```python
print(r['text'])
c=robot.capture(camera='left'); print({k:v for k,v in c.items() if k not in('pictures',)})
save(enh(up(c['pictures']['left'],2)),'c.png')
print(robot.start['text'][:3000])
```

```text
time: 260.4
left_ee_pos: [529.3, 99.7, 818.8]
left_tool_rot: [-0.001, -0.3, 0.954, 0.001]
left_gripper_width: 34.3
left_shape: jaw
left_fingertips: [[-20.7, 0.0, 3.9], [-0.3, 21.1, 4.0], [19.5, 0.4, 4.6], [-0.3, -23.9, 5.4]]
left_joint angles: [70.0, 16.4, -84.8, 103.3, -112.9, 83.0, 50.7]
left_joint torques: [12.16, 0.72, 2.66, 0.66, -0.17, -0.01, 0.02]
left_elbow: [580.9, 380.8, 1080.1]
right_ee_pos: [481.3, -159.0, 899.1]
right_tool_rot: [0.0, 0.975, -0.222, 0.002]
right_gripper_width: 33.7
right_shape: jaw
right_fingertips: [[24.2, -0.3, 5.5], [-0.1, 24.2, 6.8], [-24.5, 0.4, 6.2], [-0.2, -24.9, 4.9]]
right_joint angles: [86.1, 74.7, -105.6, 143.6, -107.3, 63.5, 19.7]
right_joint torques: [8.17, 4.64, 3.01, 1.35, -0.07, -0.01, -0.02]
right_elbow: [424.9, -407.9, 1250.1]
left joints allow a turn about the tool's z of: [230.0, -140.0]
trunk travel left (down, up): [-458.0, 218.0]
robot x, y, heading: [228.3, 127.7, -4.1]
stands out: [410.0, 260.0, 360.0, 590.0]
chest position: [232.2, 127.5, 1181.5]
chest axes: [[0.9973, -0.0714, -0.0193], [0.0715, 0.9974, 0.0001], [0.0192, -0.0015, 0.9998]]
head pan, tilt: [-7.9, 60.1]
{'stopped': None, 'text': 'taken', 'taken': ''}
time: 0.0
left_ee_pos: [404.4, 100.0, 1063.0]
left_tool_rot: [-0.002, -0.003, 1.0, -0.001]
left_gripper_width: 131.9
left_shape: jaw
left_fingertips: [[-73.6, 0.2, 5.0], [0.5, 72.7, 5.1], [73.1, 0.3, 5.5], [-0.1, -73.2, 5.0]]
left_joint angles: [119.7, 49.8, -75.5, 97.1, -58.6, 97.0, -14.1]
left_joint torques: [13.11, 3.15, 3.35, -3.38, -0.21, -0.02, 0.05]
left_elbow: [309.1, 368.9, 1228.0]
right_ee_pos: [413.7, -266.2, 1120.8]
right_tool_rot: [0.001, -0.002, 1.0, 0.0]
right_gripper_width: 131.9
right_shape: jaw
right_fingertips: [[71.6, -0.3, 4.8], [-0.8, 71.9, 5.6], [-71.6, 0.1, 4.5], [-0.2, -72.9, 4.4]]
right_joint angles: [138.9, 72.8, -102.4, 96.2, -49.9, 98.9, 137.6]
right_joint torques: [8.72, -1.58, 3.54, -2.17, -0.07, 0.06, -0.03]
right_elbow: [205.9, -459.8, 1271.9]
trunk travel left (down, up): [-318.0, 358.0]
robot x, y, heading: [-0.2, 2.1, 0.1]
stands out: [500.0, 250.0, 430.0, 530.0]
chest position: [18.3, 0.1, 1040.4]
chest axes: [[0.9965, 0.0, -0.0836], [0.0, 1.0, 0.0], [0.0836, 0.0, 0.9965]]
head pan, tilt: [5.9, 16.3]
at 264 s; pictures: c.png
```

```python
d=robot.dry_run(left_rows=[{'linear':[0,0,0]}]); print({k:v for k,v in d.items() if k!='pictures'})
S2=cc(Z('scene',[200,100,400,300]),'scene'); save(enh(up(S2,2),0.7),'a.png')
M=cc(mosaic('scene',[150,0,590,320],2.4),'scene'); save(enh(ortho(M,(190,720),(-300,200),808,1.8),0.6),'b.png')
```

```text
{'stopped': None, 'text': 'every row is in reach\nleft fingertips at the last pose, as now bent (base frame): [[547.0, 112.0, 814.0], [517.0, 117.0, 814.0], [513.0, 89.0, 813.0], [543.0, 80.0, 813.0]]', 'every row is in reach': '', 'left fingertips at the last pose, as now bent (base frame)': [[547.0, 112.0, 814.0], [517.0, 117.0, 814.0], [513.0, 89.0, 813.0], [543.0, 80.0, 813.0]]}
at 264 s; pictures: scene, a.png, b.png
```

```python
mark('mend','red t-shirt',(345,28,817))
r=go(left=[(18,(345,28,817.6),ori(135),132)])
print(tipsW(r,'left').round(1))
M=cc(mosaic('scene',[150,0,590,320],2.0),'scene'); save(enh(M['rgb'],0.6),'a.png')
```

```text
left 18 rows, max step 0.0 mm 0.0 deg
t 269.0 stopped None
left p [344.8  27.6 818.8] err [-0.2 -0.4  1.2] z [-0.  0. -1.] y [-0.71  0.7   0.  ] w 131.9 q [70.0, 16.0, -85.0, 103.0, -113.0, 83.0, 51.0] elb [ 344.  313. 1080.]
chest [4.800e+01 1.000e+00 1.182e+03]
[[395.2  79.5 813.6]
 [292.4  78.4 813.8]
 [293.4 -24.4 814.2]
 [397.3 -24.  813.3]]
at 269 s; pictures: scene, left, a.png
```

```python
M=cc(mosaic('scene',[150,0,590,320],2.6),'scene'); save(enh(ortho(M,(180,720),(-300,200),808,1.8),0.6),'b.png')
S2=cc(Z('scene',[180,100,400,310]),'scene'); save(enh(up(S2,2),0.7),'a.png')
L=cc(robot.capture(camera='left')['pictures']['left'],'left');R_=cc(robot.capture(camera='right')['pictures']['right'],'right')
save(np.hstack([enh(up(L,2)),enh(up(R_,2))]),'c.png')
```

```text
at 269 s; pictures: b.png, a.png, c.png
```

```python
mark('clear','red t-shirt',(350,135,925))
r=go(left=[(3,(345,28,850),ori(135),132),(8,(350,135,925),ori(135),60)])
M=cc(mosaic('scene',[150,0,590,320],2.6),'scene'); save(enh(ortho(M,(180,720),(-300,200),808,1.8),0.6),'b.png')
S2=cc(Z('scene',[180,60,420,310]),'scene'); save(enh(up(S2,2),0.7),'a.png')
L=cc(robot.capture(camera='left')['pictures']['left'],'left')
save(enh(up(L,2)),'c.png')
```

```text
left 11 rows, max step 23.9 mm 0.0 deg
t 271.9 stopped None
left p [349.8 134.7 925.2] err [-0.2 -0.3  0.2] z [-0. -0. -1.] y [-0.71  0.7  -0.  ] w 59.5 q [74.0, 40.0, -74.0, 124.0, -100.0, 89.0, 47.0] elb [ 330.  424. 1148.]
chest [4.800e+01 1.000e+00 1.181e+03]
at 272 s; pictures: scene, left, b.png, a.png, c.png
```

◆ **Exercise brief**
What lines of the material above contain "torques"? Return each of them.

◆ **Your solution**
left_joint torques: [12.16, 0.72, 2.66, 0.66, -0.17, -0.01, 0.02]
right_joint torques: [8.17, 4.64, 3.01, 1.35, -0.07, -0.01, -0.02]
left_joint torques: [13.11, 3.15, 3.35, -3.38, -0.21, -0.02, 0.05]
right_joint torques: [8.72, -1.58, 3.54, -2.17, -0.07, 0.06, -0.03]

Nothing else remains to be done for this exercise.